Thursday, March 20, 2014

Logan Jernigan Dazzles Opponents

Even after absorbing his first loss of the season March 15 at Florida State, junior righthander Logan Jernigan is still having a season worthy of All-America consideration for NC State.


Jernigan is 3-1 with a 1.55 ERA through five starts, and those numbers don’t do justice to how well he’s pitched. He was 3-0 with a 0.73 ERA heading into the Florida State series this past weekend, and despite struggling with his command against FSU — he walked five in 4 ⅓ innings — he still held the damage to a minimum, yielding three runs on three hits while striking out five. Head coach Elliott Avent yanked Jernigan after back-to-back one-out walks in the fifth, and the Wolfpack bullpen did the equivalent of throwing a drowning man an anvil by allowing both inherited runners to score.


Despite the loss to the No. 2-ranked Seminoles — they may be college baseball’s best and most complete team — Jernigan’s season still ranks as one of the best stories of the 2014 campaign.
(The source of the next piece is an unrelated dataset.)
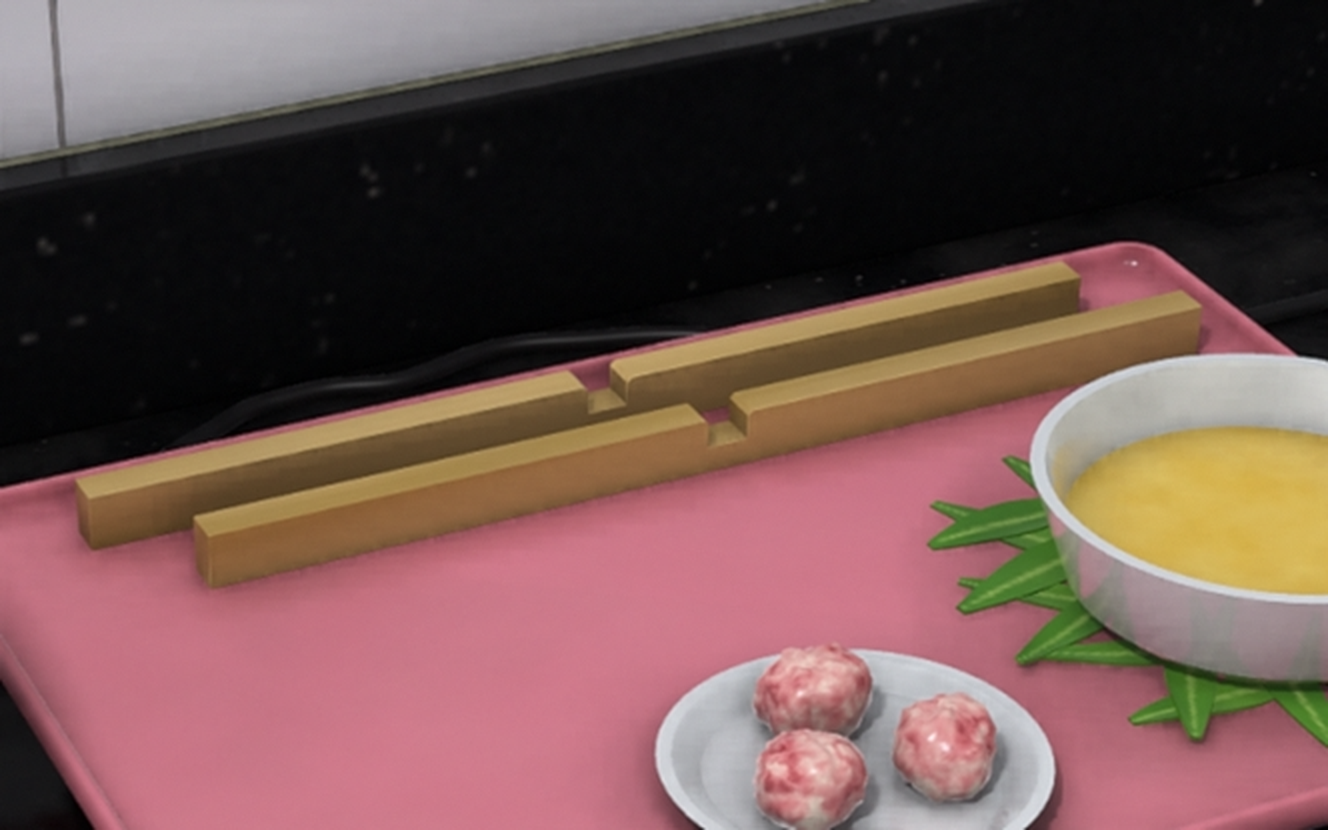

In five starts, he’s allowed 16 hits in 29 innings for an opponents’ batting average of .167. Opposing hitters are 2-for-36 (.056) against Jernigan with runners on base, 1-for-20 (.050) with runners in scoring position, 1-for-17 (.059) with runners on base and two out, and 1-for-13 (.077) with runners in scoring position and two out.


Ben DeLuzio’s solo homer leading off the bottom of the third inning for the Seminoles snapped Jernigan’s string of 23 consecutive scoreless innings.


Jernigan allowed three hits and walked three prior to the consecutive walks in the fifth inning at Tallahassee, and those were the first fifth-inning runs he allowed all season. Even with those runs crossing home, Jernigan’s ERA through the first five innings this year is still 1.93. He has yet to allow a run after the fifth inning in any game.


Jernigan has allowed more than one hit in an inning just once all season, and has faced 120 batters thus far without allowing back-to-back hits. He’s allowed back-to-back batters to reach base 11 times, but only three of those scored, two of them in Tallahassee after Jernigan had left the game.